So Bruno, you mentioned you've had a career of doing speaking. Trost, thank you for the subs. Do you want to kind of introduce yourself for folks who haven't seen you around?
[00:02:01] Bruno: Yes, yes! Okay, my name is Bruno Maag, and I was the founder of a company called Dalton Maag, a studio that specializes in typeface design. It's based in south London in the UK. And I was the founder and then eventually the chairman of that company as well. And I've now been in retirement for the last two months and I very much enjoy it, I can tell you that. You know, once you go into retirement, you realize that work is actually vastly overrated, you know? But yeah, my whole career has been in typography. And then with Dalton Maag, obviously more specifically in typeface design. And over the last nine years I'd say, you know, I've really become much more interested in the accessibility part of it. Particularly, well, the neuroscientific part of reading, which obviously, you know, is closely linked to accessibility. So that's sort of like, in very short, sort of like my career, you know?
[00:03:13] Ben: So, I always try to, like, you know, vet a guest before I have them on and kind of see what they've done that, like, would be interesting to talk about, and I wanted to see if you had designed any typefaces that I would be familiar with. And you had! You designed Ubuntu, right?

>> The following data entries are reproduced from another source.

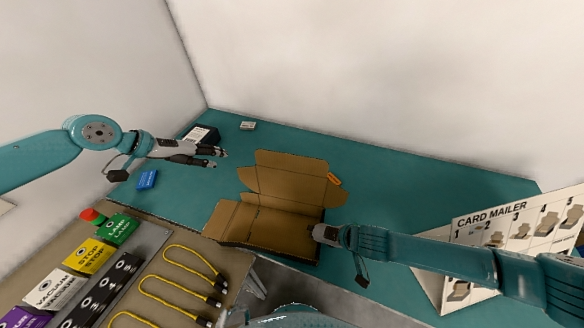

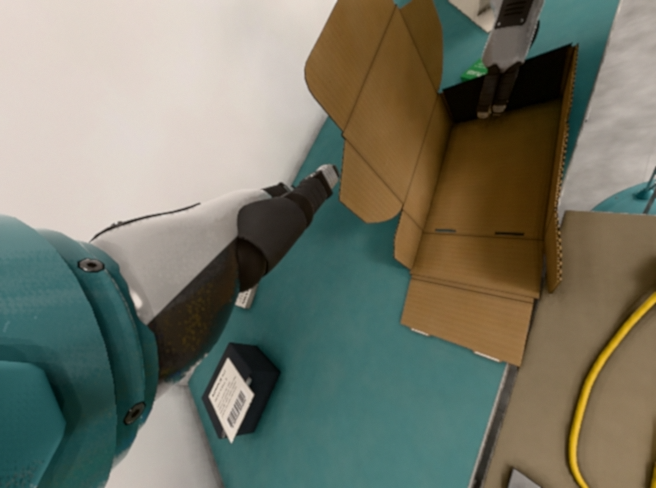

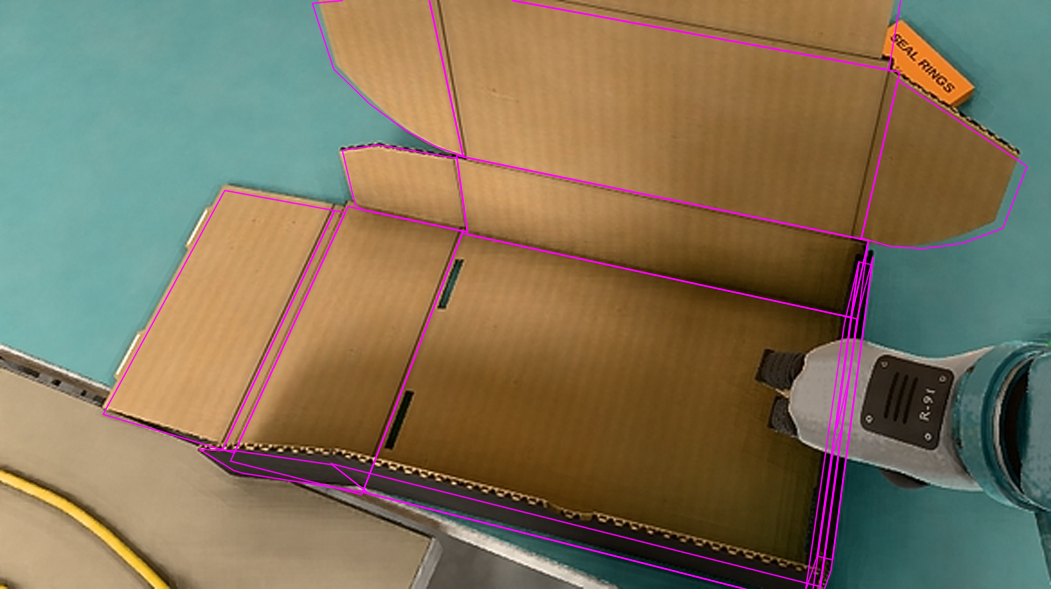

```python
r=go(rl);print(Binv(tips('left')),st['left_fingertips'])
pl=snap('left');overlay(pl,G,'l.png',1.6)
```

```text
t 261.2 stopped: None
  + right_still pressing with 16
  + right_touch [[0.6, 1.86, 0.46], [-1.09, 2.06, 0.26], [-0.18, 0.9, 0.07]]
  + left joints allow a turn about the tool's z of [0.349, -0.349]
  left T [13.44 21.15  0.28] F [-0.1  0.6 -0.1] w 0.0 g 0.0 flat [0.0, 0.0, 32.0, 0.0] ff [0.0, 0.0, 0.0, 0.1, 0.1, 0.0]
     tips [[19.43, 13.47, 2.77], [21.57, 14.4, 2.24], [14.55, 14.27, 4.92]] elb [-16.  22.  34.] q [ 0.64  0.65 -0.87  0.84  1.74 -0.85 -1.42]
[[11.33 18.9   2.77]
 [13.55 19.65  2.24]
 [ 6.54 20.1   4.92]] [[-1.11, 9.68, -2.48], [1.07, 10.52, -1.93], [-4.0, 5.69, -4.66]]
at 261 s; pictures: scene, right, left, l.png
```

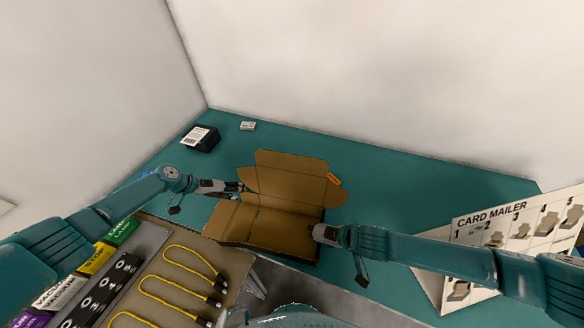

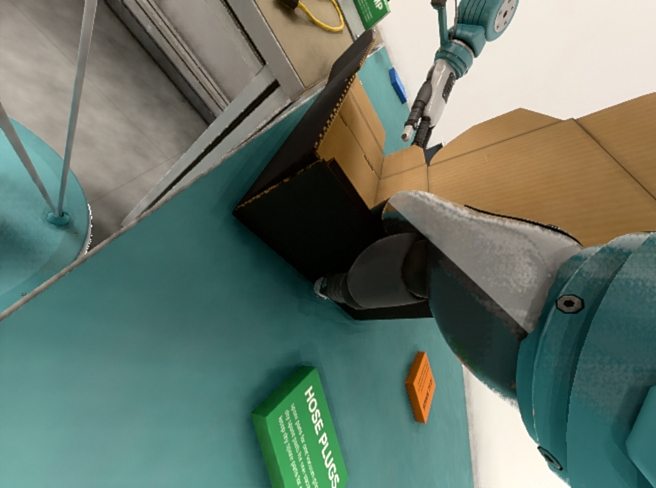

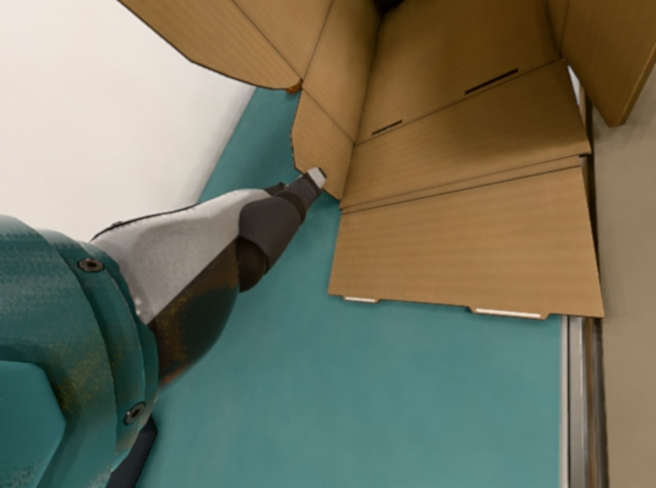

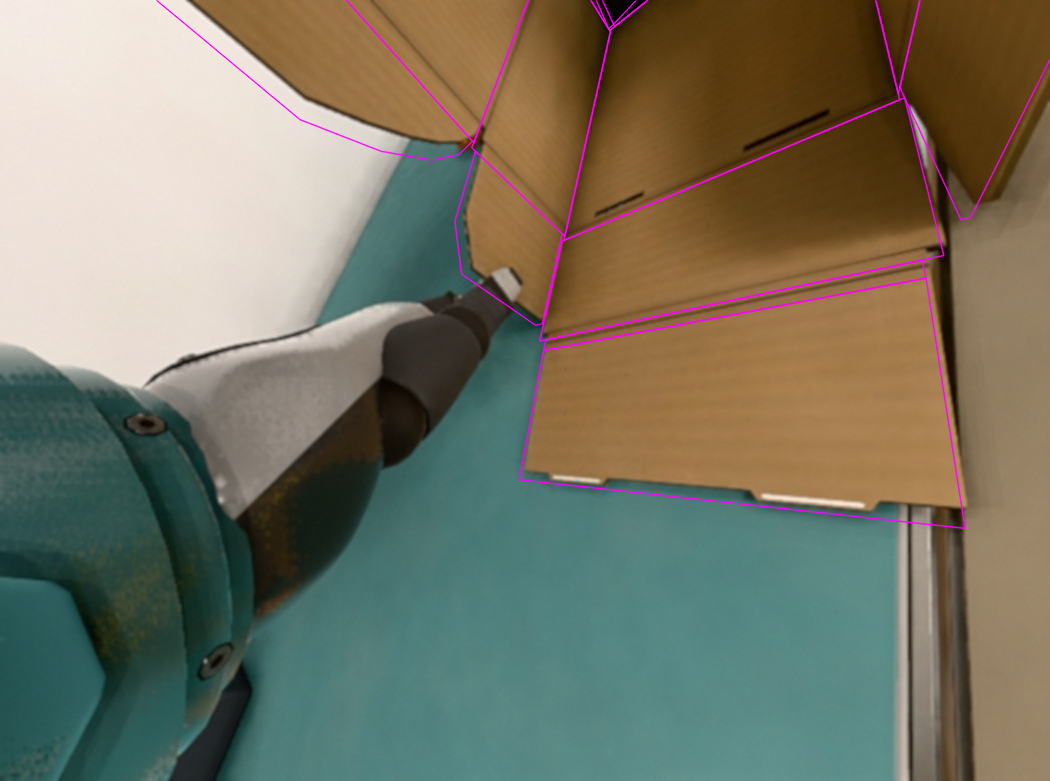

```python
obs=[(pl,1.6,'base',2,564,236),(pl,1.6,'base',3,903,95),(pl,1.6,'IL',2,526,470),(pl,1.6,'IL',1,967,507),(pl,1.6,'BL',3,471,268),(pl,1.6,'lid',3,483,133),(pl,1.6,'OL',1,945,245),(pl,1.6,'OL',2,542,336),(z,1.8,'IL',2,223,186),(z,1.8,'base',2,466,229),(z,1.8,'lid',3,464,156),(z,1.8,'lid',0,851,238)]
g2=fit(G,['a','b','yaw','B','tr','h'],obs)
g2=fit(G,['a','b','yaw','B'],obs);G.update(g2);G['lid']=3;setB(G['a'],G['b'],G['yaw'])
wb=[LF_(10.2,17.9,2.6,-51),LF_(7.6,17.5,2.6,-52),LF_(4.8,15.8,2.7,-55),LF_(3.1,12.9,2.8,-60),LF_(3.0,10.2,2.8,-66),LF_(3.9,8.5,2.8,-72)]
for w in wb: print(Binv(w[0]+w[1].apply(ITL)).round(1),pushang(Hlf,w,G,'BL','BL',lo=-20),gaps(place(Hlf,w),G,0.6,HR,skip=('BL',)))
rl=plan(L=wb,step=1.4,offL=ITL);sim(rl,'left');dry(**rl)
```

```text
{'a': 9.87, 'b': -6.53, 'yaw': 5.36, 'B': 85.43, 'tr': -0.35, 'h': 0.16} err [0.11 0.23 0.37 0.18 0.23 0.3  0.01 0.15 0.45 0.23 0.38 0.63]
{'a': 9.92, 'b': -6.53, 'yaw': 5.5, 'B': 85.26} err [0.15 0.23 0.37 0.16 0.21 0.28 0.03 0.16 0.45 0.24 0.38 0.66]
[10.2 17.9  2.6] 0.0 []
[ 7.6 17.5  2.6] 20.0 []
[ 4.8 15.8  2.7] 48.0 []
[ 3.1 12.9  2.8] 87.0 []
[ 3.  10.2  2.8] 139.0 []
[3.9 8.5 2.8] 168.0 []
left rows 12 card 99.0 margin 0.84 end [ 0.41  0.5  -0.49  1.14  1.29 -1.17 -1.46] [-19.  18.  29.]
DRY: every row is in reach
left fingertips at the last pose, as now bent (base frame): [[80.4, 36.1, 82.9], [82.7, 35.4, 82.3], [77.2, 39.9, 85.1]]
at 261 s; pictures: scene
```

[00:03:29] Bruno: Ubuntu, yes. I designed Ubuntu, obviously with my wonderful team at Dalton Maag. You're probably also familiar with Bookerly on the Amazon Kindle. That's also one of our creations where I was involved in. And then more recently, the typefaces for the BBC, you know, which I'm going to show a little bit, you know, here in the talk as well, and stuff. So that's some of it. In the US, you will probably also see where Dalton Maag has been involved, you know, the company I founded. Typefaces for Intel, for HP. We've worked with Facebook, you know, for like the Facebook Camera product. A whole set of, like, different styles of fonts so people can personalize their messages, you know, when they send out their pictures to their friends. That was interesting because it came in a whole host of different writing systems, different languages. I think we did about eight or nine different writing systems. And some of it was quite challenging as well because, you know, how do you translate, from a design point of view, how do you translate one design style into another writing system, into another culture. So, respecting the other culture, yet still make sure that from a design point of view, the two different writing systems with two different cultural backgrounds actually form a cohesive unit, you know.
[00:05:00] Ben: Yes!
[00:05:01] Bruno: Which is obviously an entire talk in itself!

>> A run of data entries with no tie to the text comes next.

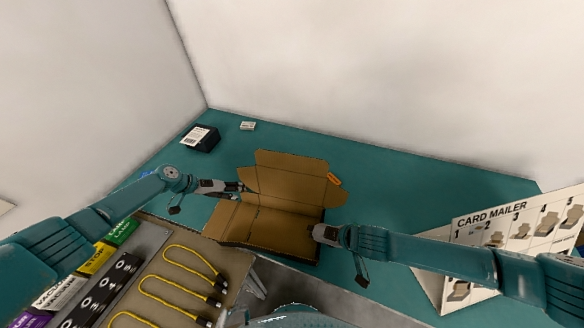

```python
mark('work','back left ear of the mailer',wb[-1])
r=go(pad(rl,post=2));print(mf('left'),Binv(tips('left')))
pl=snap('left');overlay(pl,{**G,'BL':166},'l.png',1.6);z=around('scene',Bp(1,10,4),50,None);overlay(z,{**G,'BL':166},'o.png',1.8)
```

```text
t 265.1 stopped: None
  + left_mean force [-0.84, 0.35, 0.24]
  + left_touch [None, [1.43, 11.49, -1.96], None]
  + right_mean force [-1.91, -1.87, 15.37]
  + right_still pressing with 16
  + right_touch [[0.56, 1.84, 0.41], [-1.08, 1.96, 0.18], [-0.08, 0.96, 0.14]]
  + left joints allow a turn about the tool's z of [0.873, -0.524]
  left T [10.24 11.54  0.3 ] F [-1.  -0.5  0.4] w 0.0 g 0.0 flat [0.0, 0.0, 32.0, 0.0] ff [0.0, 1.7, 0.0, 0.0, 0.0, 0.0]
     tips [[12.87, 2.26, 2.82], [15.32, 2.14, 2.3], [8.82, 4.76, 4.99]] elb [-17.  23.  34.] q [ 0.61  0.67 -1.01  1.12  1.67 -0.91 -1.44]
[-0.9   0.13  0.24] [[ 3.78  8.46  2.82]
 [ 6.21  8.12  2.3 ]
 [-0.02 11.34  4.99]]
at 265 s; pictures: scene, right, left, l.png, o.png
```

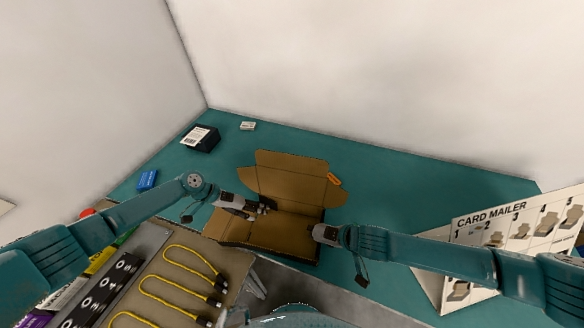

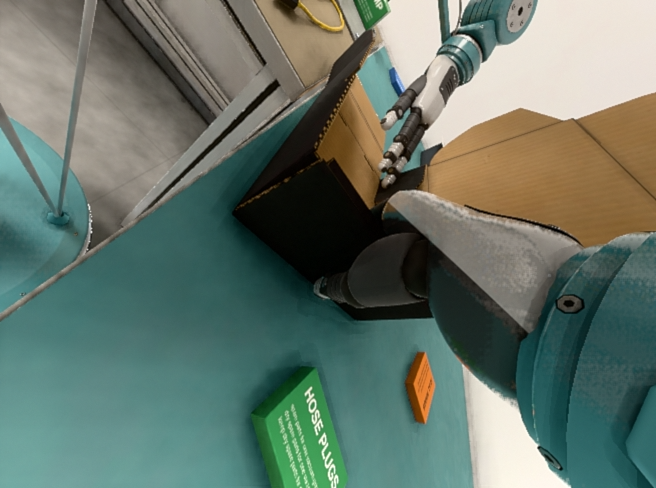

[00:05:05] Ben: Yeah! Man, I need to go find, and maybe I'll peek off to the side and look for this, but I remember reading about someone who was doing, like, joint typeface design for, like, the Roman letters, like your ABC, and then the, like, Japanese character set as well.
[00:05:23] Bruno: Exactly!
[00:05:24] Ben: Trying to, like, make those feel similar vibes so that you could, like, put those fonts next to each other and they would look cohesive.
[00:05:32] Bruno: Yeah.
[00:05:32] Ben: Incredibly, incredibly interesting stuff.

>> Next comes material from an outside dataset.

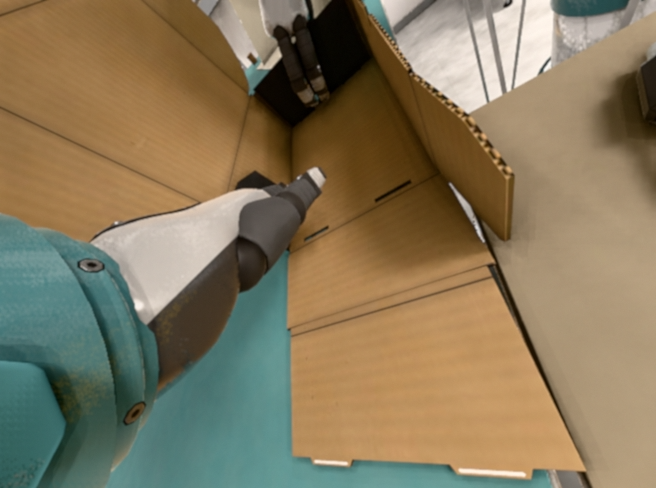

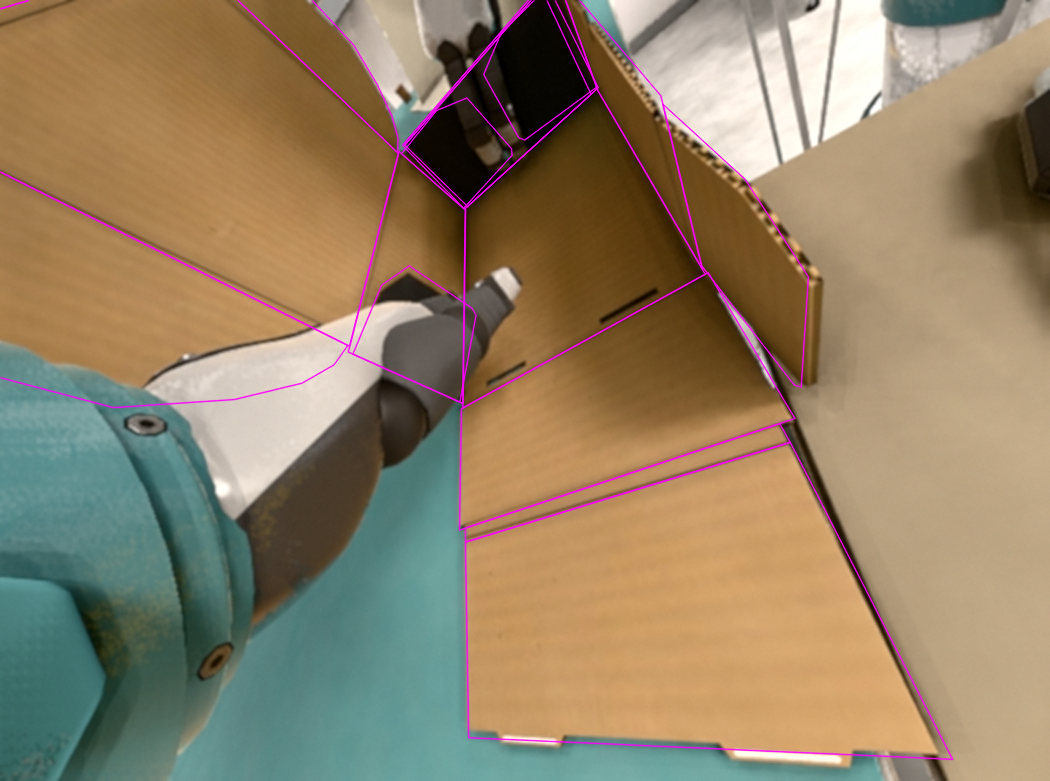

[00:05:35] Bruno: Yeah, yeah. I mean, this was one of the biggest projects we did in the past, already about 12 years old, 10 years old now, was for Nokia when Nokia was still Nokia, you know? Nokia Pure, the typeface was called, and some of you guys may be familiar with that. And that was a challenging project, and we did altogether 19, I believe? 19 different writing systems. You know. And we did Klingon as well, as a bit of a joke. But we did Klingon, and apparently, the Klingon community regarded this as the best Klingon typeface that had ever been designed. Which is pretty cool!
[00:06:16] Ben: I mean, when the nerds are happy, that's when you know you've done a good job.
[00:06:21] Bruno: Oh, yeah. Oh, yeah.
[00:06:24] Ben: Alright. So, we're here to talk a bit about typographic accessibility. You've actually prepared some slides, so I'm going to start showing those off to folks and…
[00:06:32] Bruno: Okay!
[00:06:33] Ben: And we can take it from here!
[00:06:36] Bruno: Great! Okay, well, thank you again! Let's go straight into this. So, it's all about typographic accessibility. Just very, very briefly again, quick intro about myself. Obviously I've already given you some background, but I started my typographic career in 1978 when I started an apprenticeship as a typesetter, and back then it was still in metal type, you know, so composing letter by letter. What you see here on the screen is in a sense — and for those of you who speak German, you know, you may be familiar with it. This is basically a certificate of… not excellence, that's wrong. A certificate that I have successfully completed my apprenticeship. And the Gautschbrief, you know, used to be in the old days, used to be that certificate, and you needed to have this in order to be able to work as a professional. You know. And it's basically a thing of a guild, you know, in that sense. But it proves that I have completed my four-year apprenticeship and that I am good enough to actually do the job. Anyway, so that was my starting to typography, my career.
But one a lot of people don't know is that I'm also a certified tank driver. Now, obviously being from Switzerland originally, as a Swiss citizen I had to do military service, and I was then kind of like put into this unit, put in an artillery unit, and was driving this particular tank, an M113. Now, obviously we're in a little bit of a sensitive time right now with, you know, threat of war looming, et cetera, et cetera. But you know, nonetheless, I have to say driving a tank is probably one of the most fun things you can do. I mean, first of all, you are the king of the road or the queen of the road. You are the absolute ruler. Nobody and nothing is in your way. There is no obstacles. You just either go across them or through them, you know? So it's incredible fun to drive it.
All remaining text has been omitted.